Classe IV Kiffish "Le Menteur"
Le pilote transmis les instructions au contrôle d’approche de port des ombres, veillant à bien spécifier le mauvais état général du navire.
"Bien reçu : nous prenons la suite Pilote. Ne quittez pas votre trajectoire de vol en manuel." Ils continuèrent sur leur lancée pendant que le Rémora s’approchait à nouveau d’eux. Le pilote pris congé en leur laissant quelques instructions de vol.
Ils continuèrent pendant presque une heure à suivre le flux grossissant de navires : ils étaient à la traine, se faisaient doubler par nombre de vaisseaux. On les faisait voler lentement, au point que les passagers commencèrent à se plaindre sur le thème de :
"mais qu’est ce qui arrive à cette guimbarde pourrie ? On se traine !"Ils contournèrent un dernier groupe d’astéroïde dont certains étaient visiblement des résidences privées.
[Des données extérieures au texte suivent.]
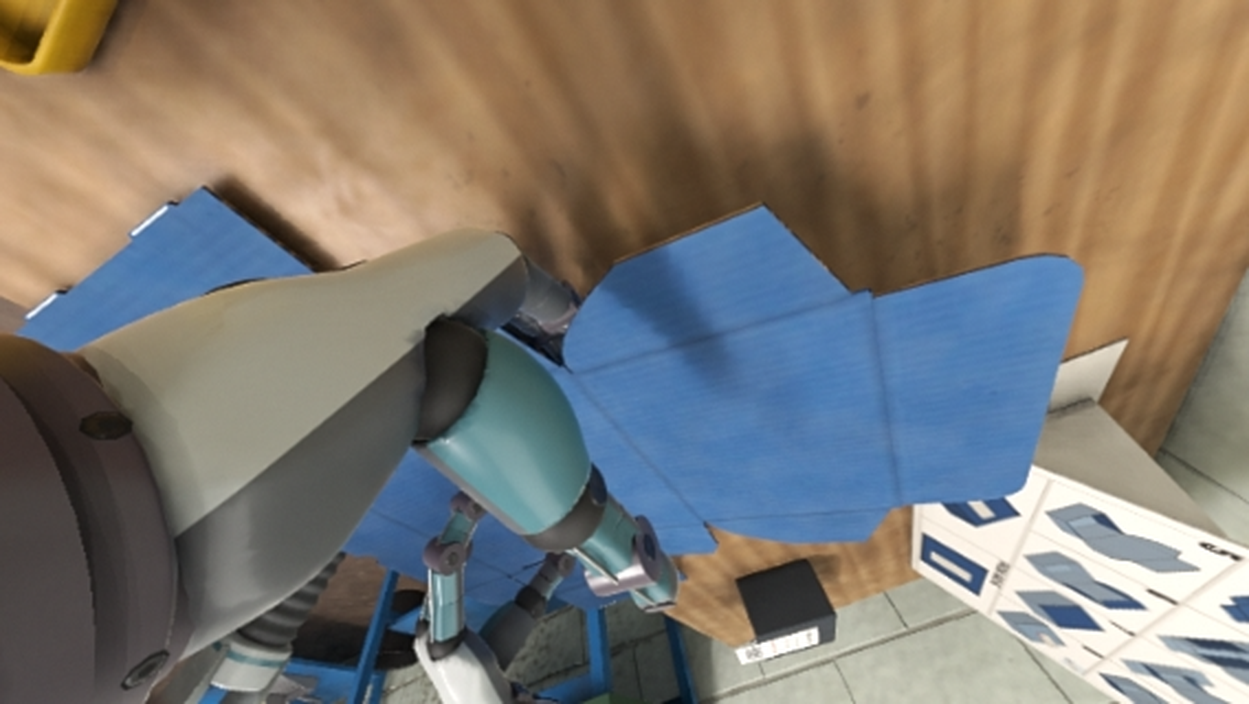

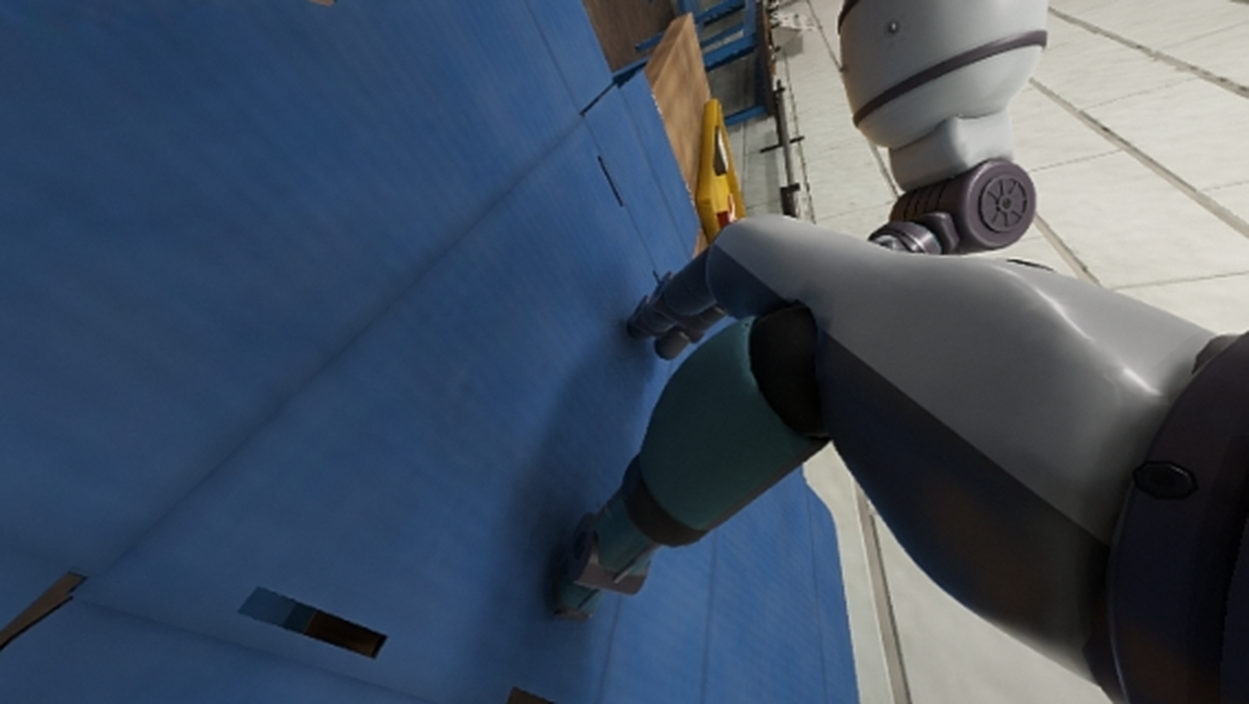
Sous un champ de force plat, posé au dessus d’un cratère d’astéroïde de plus de 4 km une forêt tropicale s’épanouissait.
La vue aérienne qui leur était offerte permettait de voir la canopée des grands arbres et au sein d’une minuscule clairière un bâtiment sur pilotis en bois. Une sorte de relais de chasse néocolonial.
Nul être pensant n’était visible, mais ils purent entrapercevoir une ombre verte, reptilienne, de grande taille disparaître entre deux buissons. Une vision fugitive, éclipsée par ce qui se révéla à leurs yeux.
Tortuga ! Enfin ! Tortuga.
Un énorme patatoïde faisant 1870 Km de longueur et 786 km de diamètre, constellé à sa surface gris sale de lumières artificielles, bunkers, champs de force, batteries d’armes et d’autres installations à la fonction inconnue.
Ils tournaillèrent lentement et entrèrent dans une ronde de navires en attente. Il y avait là des centaines de navires, faiblement éclairés par l’étoile bleue lointaine, qui attendaient leur tour de rentrer ou de sortir de port des ombres.
[PORT DES OMBRES]Une cavité qui s’ouvrait à l’extrémité de l’axe de rotation de Tortuga. Une orbite creuse, morte, l’œil d’un cyclope décédé depuis longtemps, qui luisait sous son champ de force de la lueur moribonde d’une ville grouillante et sombre.
Ils attendaient leur tour … quand le contrôle d’approche les contacta :
"Méphisto : un rapport vient de nous être transmis, nous indiquant que vous représentez potentiellement une source de contamination biologique pour nos installations. Nous vous dirigeons vers une orbite d’attente. Une équipe médicale va monter à votre bord, puis nous vous dirigerons vers un hangar d’isolement sanitaire. Merci d’avertir vos passagers, votre équipage et de vous tenir prêt. Contrôle d’approche de Port des Ombres terminé."